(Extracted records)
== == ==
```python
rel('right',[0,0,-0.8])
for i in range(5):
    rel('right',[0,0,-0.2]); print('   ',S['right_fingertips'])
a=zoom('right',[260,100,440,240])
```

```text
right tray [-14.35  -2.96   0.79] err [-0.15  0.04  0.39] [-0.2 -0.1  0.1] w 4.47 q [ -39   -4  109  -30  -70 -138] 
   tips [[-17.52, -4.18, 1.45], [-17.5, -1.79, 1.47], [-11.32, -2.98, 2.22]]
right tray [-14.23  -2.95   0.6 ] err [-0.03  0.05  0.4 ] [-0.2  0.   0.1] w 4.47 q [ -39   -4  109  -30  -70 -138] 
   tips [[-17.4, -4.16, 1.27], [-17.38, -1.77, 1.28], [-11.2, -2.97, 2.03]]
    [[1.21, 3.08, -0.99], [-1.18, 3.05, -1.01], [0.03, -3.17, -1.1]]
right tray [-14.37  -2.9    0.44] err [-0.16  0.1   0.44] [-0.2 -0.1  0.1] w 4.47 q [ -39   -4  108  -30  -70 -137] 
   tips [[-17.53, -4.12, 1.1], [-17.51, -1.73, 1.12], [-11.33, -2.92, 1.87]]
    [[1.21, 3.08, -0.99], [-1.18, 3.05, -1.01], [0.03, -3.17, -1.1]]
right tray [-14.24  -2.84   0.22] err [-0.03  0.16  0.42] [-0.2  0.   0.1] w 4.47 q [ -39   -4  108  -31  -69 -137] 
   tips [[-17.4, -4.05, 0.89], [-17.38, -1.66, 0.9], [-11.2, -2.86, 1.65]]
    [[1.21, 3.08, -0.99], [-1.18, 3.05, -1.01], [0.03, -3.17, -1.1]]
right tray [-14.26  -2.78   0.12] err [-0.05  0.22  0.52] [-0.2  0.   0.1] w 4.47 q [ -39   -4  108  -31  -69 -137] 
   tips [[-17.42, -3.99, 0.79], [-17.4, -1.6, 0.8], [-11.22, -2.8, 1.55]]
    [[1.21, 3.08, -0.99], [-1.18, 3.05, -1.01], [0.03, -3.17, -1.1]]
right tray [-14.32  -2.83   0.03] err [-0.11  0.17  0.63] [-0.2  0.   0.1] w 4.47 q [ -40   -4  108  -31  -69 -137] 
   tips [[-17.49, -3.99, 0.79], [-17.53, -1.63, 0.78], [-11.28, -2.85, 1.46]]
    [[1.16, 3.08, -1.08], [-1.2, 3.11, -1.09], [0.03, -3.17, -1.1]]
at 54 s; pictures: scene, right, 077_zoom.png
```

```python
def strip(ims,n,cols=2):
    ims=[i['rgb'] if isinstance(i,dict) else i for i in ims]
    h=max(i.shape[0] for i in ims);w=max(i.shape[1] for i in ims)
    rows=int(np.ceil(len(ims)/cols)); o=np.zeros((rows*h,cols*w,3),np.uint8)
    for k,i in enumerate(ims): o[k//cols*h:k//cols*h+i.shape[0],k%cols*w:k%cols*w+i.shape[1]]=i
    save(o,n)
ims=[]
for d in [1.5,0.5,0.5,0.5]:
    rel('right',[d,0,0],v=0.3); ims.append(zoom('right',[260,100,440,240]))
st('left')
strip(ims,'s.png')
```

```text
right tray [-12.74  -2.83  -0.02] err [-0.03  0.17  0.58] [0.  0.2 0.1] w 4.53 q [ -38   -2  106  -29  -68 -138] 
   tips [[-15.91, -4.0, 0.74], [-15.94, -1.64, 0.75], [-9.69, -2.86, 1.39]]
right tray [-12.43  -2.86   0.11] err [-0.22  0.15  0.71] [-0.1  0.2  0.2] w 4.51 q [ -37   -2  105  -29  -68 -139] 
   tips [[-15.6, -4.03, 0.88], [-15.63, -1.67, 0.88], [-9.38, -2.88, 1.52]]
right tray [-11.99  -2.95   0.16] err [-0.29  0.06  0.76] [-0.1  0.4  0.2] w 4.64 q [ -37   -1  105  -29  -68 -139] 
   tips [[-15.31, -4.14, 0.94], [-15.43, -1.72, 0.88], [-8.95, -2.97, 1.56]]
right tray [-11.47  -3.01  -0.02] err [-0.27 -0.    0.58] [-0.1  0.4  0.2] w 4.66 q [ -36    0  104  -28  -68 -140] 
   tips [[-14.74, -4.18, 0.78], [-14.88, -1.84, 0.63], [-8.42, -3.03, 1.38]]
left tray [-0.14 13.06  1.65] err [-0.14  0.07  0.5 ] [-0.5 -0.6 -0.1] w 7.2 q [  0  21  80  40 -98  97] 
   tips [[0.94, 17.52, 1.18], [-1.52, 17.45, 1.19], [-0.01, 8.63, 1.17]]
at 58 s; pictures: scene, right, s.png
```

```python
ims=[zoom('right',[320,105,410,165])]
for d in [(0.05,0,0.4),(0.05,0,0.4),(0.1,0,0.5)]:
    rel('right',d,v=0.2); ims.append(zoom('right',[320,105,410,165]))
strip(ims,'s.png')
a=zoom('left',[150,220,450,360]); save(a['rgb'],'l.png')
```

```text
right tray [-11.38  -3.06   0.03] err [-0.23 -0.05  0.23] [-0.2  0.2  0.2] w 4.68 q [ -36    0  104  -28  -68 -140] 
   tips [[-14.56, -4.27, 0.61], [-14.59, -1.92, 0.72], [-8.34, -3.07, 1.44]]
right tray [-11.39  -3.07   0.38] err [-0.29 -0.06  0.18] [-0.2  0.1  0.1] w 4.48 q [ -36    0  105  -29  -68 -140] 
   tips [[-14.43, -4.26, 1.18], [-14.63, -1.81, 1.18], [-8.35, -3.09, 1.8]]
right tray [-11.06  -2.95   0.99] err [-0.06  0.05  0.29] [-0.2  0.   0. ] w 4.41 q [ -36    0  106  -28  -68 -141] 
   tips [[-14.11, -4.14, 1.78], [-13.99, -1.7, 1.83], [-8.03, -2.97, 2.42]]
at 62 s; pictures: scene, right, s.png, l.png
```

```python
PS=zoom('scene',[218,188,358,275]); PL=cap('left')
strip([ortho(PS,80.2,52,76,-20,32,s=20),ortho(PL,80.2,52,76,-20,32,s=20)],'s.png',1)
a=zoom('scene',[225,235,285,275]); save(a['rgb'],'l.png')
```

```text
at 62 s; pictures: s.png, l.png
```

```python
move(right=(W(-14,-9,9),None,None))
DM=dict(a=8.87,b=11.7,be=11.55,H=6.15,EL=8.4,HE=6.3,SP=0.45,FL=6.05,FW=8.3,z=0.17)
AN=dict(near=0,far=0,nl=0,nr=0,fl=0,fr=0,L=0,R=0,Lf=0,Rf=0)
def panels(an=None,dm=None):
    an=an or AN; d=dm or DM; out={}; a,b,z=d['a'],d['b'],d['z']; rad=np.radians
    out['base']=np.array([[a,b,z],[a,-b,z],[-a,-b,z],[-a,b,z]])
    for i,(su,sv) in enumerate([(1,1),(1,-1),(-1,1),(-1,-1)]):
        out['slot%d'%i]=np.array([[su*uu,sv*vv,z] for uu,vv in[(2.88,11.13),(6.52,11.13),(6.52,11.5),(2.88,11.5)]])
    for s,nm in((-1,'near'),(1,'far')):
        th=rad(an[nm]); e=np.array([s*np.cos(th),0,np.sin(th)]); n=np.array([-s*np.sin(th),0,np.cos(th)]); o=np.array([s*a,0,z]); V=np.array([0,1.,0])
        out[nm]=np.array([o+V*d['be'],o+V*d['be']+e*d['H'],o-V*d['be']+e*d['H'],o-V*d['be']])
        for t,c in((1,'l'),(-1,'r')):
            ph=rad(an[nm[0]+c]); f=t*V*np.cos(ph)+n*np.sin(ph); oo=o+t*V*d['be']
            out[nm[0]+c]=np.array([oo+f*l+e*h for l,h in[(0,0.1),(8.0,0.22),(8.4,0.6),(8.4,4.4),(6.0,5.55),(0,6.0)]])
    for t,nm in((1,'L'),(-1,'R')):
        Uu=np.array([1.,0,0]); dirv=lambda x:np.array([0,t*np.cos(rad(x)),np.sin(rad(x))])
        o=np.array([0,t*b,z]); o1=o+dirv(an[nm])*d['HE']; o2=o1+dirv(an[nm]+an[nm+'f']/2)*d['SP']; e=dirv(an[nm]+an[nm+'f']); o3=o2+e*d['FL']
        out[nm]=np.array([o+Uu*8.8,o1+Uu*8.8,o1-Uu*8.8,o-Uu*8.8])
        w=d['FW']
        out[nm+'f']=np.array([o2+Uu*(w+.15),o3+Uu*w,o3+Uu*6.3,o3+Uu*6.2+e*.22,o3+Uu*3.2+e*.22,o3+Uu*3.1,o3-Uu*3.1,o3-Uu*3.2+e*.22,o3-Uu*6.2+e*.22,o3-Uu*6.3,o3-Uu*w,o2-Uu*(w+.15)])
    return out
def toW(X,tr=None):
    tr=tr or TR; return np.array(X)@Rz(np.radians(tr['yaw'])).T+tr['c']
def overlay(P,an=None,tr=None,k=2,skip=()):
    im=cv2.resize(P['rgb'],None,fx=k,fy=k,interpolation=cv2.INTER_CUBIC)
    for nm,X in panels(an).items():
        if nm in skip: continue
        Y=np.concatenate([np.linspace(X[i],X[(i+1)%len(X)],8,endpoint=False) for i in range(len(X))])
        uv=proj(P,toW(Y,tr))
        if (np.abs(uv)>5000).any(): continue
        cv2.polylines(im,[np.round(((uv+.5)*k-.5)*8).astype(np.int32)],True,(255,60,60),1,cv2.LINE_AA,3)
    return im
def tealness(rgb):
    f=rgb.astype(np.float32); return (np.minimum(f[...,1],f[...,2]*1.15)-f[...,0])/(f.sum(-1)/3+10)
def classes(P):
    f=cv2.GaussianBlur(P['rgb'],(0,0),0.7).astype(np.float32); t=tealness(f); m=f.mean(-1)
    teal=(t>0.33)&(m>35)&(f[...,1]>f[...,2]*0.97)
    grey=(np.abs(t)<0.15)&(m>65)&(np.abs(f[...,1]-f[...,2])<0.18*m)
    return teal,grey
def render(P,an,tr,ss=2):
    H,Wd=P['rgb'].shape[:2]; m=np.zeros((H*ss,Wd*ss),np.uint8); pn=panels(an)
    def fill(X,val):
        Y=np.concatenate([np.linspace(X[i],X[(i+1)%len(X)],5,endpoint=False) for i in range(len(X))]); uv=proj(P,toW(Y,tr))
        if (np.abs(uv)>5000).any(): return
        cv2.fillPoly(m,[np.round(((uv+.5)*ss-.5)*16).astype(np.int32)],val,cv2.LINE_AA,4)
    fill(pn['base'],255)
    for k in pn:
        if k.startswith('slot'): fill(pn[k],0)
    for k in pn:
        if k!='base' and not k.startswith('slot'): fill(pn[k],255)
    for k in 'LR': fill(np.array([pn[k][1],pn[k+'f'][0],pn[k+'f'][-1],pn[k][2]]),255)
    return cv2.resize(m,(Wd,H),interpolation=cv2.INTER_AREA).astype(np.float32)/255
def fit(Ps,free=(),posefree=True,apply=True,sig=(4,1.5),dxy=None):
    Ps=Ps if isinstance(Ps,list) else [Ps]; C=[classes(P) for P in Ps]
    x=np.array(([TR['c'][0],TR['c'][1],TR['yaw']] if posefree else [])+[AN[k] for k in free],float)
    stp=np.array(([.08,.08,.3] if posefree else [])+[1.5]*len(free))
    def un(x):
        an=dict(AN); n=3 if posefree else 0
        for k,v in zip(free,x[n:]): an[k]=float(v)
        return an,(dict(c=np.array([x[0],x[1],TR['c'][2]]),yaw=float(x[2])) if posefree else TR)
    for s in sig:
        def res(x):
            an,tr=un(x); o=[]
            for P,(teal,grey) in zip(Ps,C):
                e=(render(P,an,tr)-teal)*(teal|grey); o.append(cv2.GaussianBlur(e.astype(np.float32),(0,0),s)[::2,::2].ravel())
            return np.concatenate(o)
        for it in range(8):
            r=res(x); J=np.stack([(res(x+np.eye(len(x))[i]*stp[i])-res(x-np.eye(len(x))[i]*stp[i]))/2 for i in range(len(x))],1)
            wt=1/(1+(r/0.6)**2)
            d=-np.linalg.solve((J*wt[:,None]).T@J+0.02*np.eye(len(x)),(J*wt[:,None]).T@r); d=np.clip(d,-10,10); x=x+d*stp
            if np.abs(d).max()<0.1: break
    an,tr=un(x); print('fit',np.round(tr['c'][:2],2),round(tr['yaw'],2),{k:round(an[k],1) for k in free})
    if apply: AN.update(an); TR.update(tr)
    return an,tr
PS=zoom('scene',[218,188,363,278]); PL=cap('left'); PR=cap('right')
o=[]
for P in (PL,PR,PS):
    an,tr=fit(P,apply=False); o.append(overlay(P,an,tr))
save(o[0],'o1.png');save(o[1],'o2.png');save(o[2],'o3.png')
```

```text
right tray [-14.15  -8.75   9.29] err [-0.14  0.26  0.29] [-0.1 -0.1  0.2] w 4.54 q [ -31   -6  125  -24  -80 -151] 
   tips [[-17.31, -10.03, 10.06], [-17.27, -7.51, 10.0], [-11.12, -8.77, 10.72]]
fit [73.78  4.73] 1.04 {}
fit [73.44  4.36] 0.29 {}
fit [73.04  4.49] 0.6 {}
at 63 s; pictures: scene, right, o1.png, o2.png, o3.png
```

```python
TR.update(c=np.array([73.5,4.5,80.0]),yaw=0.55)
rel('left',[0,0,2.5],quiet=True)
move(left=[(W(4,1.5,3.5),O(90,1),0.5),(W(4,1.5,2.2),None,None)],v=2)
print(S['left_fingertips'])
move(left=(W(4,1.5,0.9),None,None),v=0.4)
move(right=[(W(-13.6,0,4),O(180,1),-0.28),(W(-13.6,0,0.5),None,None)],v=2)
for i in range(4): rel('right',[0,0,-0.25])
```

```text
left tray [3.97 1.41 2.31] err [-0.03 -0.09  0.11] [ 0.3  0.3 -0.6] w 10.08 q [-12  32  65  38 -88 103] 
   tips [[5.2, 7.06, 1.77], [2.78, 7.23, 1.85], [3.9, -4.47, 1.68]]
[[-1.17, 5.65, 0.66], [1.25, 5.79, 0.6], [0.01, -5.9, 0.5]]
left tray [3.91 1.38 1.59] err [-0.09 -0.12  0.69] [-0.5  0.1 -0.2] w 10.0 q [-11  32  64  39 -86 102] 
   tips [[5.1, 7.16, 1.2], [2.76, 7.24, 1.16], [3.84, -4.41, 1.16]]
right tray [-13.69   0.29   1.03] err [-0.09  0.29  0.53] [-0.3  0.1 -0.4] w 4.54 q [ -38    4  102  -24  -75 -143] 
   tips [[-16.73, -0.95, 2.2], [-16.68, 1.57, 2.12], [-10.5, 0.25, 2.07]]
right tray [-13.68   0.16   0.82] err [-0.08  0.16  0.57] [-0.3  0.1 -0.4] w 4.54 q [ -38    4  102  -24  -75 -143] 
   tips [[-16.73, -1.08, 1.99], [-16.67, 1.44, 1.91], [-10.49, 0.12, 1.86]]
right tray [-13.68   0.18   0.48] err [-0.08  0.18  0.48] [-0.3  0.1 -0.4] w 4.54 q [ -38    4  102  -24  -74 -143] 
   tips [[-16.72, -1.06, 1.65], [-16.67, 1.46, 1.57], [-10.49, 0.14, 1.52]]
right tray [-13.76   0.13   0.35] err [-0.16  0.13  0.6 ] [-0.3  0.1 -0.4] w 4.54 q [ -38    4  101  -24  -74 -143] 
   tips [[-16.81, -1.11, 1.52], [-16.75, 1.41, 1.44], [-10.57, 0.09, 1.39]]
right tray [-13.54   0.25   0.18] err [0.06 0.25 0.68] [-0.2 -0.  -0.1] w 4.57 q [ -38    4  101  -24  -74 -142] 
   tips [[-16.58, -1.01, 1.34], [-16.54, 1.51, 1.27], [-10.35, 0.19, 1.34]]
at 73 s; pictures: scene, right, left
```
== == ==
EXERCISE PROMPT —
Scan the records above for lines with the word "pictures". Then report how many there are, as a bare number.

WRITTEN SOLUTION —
6